Você já teve um colega de trabalho que foi contratado para exercer determinada função, mas sempre o viu fazendo outras atividades? Saiba que essa falta de gestão correta de uma empresa pode ser mais comum do que parece, sendo denominado como desvio de função na área trabalhista.

Vamos conhecer um pouco mais sobre isso.

O que é desvio de função?

O desvio de função configura-se quando o empregado exerce atividades diferentes daquelas que estão descritas e especificadas em seu contrato de trabalho.

Essas atividades são classificadas como ilegais de acordo com o que prevê a Consolidação das Leis do Trabalho (CLT). Por essa razão, o empregado poderá pleitear na Justiça a condenação da empresa ao pagamento das diferenças salariais de todo o período comprovado pelo exercício de função diferente.

Há um desequilíbrio na relação contratual, já que, de um lado, o trabalhador exerce uma atividade distinta, por vezes de complexidade mais elevada; de outro lado, o empregador tem a vantagem de pagar menos por isso.  

E para que a atividade exercida no cargo diferente seja enquadrada como desvio de função, é necessária a reiteração dessa conduta, ou seja, ser habitual, e o cargo ser de uma complexidade maior, como dito, para que se justifique a necessidade de receber a diferença salarial.

Portanto, quando se pretende admitir um colaborador para atuar em determinada área na empresa, todas as informações sobre as funções que serão exercidas devem ser passadas de forma bem clara ao contratado, inclusive tudo deve constar no contrato de trabalho e na CTPS para evitar o desvio de função.

Diferença entre desvio de função e acúmulo de função

No desvio de função, o colaborador deixa de exercer a atividade para a qual foi contratado originalmente. Já no acúmulo de funções, ele exerce a função original e mais algumas.

Por exemplo, no desvio de função, o empregado foi contratado para ser auxiliar de enfermagem, mas acaba realizando as funções de um técnico de enfermagem, que possui qualificação mais elevada e atividades diferenciadas.

Já no acúmulo de função, ele continua exercendo a função de auxiliar, contudo, acrescem-se às suas atividades também outras, fazendo jus a um aumento na sua remuneração por essas atividades que também realiza além daquela contratualmente prevista.

Embora não haja um valor específico na CLT, a Lei nº 6.615/78 é utilizada como parâmetro, utilizando-se o percentual de 10% a 40% previsto nessa lei como determinante para o adicional no salário por acúmulo de função.

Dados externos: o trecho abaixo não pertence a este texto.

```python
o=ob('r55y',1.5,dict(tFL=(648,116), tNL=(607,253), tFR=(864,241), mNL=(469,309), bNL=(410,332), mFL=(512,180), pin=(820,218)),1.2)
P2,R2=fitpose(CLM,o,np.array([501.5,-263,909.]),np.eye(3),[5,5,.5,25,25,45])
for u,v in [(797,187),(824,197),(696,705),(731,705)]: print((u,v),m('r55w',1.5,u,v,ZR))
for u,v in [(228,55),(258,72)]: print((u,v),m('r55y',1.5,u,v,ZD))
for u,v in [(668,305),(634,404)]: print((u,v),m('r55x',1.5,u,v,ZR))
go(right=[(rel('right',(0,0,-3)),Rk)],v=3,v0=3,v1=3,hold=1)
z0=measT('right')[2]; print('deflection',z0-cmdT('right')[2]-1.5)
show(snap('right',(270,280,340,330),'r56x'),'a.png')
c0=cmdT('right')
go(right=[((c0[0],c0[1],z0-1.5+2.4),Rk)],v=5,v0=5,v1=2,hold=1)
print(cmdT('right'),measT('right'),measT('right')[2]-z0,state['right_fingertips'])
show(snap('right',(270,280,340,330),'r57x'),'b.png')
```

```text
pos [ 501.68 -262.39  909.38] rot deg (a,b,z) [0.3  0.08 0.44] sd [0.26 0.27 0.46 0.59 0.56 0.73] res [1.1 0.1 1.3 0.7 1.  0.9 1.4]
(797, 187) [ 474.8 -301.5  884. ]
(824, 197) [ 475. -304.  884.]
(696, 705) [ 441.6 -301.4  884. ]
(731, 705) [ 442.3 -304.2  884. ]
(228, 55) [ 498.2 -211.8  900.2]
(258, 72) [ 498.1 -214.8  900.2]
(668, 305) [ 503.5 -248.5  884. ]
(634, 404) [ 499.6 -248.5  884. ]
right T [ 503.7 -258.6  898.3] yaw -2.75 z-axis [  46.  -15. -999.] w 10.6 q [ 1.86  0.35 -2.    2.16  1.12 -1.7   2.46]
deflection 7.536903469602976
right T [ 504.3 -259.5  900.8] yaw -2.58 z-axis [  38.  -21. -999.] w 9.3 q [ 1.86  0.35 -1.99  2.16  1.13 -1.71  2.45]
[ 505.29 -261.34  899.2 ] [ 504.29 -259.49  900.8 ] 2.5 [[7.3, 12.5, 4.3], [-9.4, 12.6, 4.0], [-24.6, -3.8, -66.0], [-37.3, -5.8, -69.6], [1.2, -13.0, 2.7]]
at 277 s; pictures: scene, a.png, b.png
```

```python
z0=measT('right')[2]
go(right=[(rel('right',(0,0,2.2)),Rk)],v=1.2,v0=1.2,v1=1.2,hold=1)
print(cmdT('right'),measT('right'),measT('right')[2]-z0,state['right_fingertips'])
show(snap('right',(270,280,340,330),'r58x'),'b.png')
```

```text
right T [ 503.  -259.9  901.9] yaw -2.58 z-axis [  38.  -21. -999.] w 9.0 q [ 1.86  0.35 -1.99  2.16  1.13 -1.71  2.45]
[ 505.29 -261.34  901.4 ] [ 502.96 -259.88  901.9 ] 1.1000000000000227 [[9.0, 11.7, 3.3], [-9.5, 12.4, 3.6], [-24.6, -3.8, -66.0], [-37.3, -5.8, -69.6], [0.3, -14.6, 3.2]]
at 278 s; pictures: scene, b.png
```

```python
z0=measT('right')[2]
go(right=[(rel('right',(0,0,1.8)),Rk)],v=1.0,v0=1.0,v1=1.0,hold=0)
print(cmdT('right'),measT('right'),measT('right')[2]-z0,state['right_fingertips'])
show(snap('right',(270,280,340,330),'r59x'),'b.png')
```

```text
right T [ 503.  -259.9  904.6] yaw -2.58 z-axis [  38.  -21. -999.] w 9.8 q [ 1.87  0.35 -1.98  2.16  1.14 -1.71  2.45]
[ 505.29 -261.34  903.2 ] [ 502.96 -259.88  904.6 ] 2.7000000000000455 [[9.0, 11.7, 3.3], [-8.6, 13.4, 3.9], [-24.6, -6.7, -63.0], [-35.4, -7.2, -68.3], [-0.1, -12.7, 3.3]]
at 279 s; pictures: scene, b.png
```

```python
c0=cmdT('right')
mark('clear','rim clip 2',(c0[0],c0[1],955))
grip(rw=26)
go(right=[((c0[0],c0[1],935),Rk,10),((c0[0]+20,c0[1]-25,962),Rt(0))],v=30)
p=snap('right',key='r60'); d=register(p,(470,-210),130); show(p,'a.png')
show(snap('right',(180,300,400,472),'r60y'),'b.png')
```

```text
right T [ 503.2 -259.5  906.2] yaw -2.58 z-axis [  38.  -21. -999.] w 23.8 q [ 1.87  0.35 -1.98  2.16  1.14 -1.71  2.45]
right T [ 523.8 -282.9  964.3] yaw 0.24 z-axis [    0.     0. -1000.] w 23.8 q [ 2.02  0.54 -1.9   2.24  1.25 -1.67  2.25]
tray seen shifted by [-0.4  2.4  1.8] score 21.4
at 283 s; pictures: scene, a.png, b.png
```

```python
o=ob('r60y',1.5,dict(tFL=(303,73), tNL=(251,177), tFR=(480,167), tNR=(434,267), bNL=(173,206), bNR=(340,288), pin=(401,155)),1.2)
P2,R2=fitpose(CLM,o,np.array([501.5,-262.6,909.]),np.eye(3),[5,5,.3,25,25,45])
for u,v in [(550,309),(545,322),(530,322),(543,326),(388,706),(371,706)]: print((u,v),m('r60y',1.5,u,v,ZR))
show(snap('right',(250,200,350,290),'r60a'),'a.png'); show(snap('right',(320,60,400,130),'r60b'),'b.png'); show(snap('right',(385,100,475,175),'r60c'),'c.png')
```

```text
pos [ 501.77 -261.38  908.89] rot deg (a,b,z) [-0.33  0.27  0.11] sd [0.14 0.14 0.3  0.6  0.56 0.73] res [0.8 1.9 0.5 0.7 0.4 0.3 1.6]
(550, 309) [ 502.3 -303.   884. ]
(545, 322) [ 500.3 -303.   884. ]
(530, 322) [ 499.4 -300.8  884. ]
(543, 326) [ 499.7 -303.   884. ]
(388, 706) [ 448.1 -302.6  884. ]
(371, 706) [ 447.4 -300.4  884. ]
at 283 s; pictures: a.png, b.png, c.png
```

Nesse sentido, podemos concluir que no acúmulo de função não há uma transferência de funções, mas sim um acúmulo, como o próprio nome diz, em relação ao que o empregado faz na empresa.

A legislação diante o desvio de função

Embora o conceito de desvio de função não esteja expresso na legislação trabalhista, o art. 468 da CLT é utilizado pelos juízes para fundamentar o desvio de função, tendo em vista que a norma preceitua que somente são lícitas as alterações das condições de trabalho por mútuo consentimento.

Desse modo, quando o empregado determina de forma unilateral que o empregado exerça outras atividades na empresa, mas não altera o contrato de trabalho, então ele está agindo de forma ilícita.

Delimitar e ordenar as atividades de cada funcionário está na esfera do poder diretivo do empregador, resguardado pelo artigo 2º da CLT. Todavia, esse poder não é irrestrito e existem consequências jurídicas por atribuir funções diversas do contratado ao colaborador, como a indenização por desvio de função.

É bem comum, inclusive, que os empregados não discutam com o empregador sobre essas atividades que deverão cumprir sem alteração contratual para não serem dispensados do emprego, sendo evidente que não há o mútuo consentimento nestes casos.

E para que o empregado tenha direito à diferença salarial em relação ao desvio de função, pode-se utilizar o artigo 483 da CLT, no qual demonstra ser cabível indenização ao empregado quando forem exigidos, entre outros, serviços alheios ao contrato.

Contudo, a Orientação Jurisprudencial nº 125 da SDI-1 prevê que, diante de um desvio de função, o empregado terá direito às diferenças salariais referentes à função que foi desviada, mas ele não deverá ser reenquadrado ao cargo maior, já que, de todo modo, não possui qualificação técnica necessária para exercê-la.

No nosso exemplo anterior, o empregado era auxiliar de enfermagem e acabava desempenhando as funções de um técnico de enfermagem. Ele não terá direito a ser enquadrado como um técnico, já que não possui a qualificação escolar para tanto, como um certificado de curso técnico de enfermagem, mas ainda assim receberá a indenização por ter trabalhado como um.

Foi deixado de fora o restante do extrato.